Non poteva esserci una grande rassegna mercato sull’ antiquariato campano, se non a Napoli. Dopo il successo ottenuto dalle precedenti edizioni, svoltesi nei padiglioni della Mostra d’ Oltremare, si è scelto come location l’ Ippodromo di Agnano.
La mostra, riservata agli addetti ai lavori ed ai tanti appassionati di oggetti antichi, è aperta ogni domenica mattina. Nei suoi stand, sono esposti pregiati pezzi di arredamento del ‘700 e dell ‘800, sia napoletani che francesi; gioielli, vassoi ed argenterie d’epoca, gouaches, quadri, stampe e curiosità di ogni tipo.
Interessanti le credenze liberty piemontesi della Val Breda datate 1904 e i bronzi di varie dimensioni, alcuni dei quali realizzati da Valerio Gatto. Oltre ai trenta espositori campani, hanno aderito all’interessante iniziativa anche diverse aziende venete, trentine e pugliesi.
A sostegno della manifestazione articolata con cadenza settimanale, è intervenuto anche l’Ente Regionale per la Valorizzazione dell’Artigianato.
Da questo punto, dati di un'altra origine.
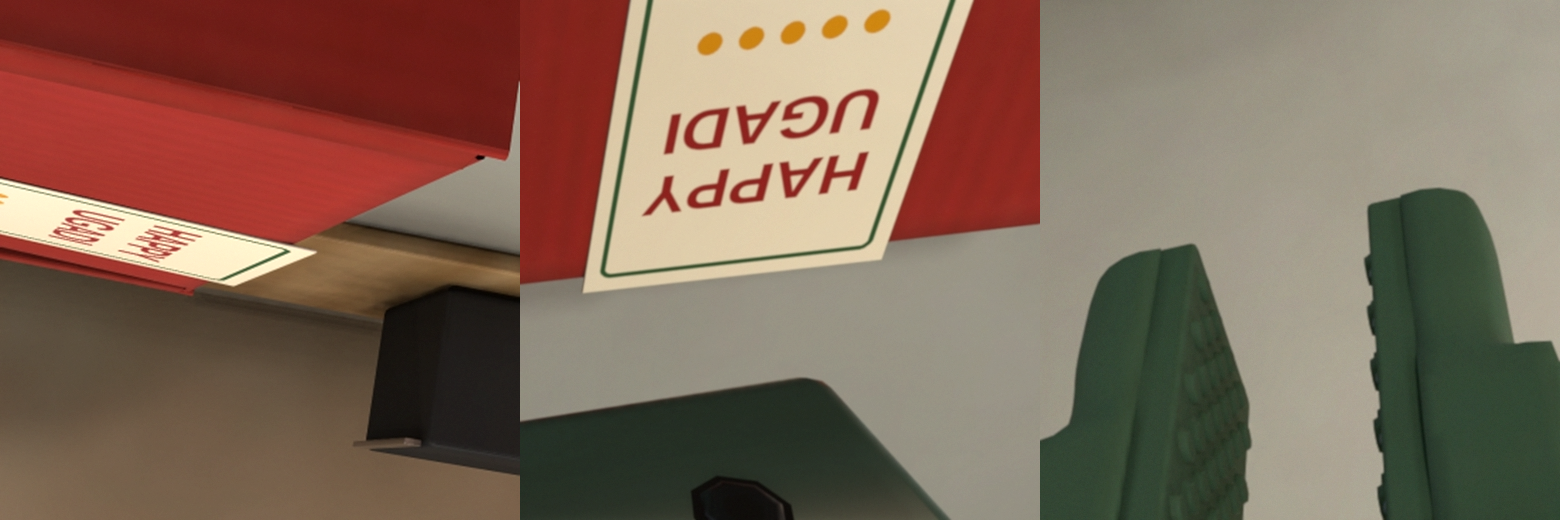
Alla kermesse, organizzata in collaborazione con l’Associazione “Amici delle Ville Vesuviane e dei Palazzi Napoletani”, esperti del settore hanno parlato delle “Carrozze e delle Portantine” del Barocco napoletano, a cui è stata dedicata una proiezione di materiali fotografici d’epoca.
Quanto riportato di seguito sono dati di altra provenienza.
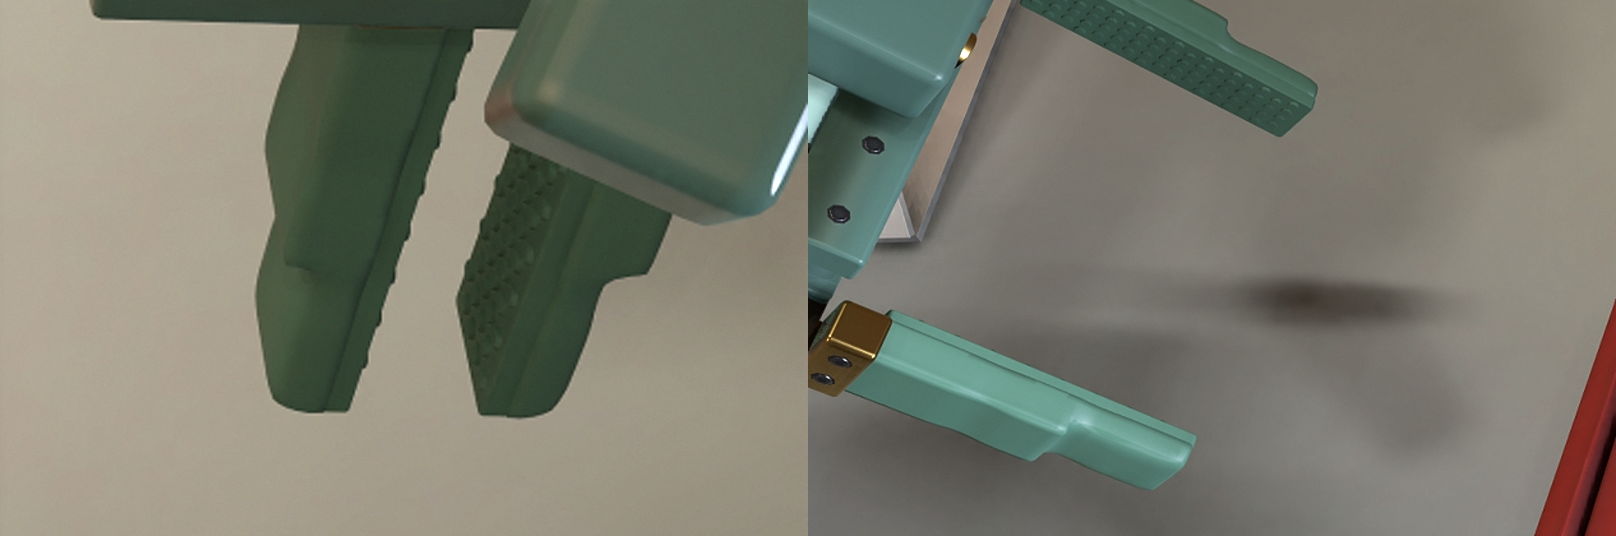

L’appuntamento di quest’anno rappresenta un passo importante verso traguardi internazionali, soprattutto per l’antiquariato campano. Non è escluso che dai prossimi anni, la mostra possa diventare una biennale internazionale degli oggetti e dei mobili antichi.
Napoli, per la sua ricchissima storia di tradizioni artigianali, non poteva non essere la città madrina di questa iniziativa. L’esposizione, si aggiunge alla più nota di San Gregorio Armeno, che con la sua arte presepiale è conosciuta in tutto il Mondo. L’Ippodromo di Agnano, con i suoi grandi spazi, rappresenta la cornice ideale per questo tipo di manifestazione, per la quale si prevede un afflusso di migliaia di visitatori, provenienti anche da diverse città italiane.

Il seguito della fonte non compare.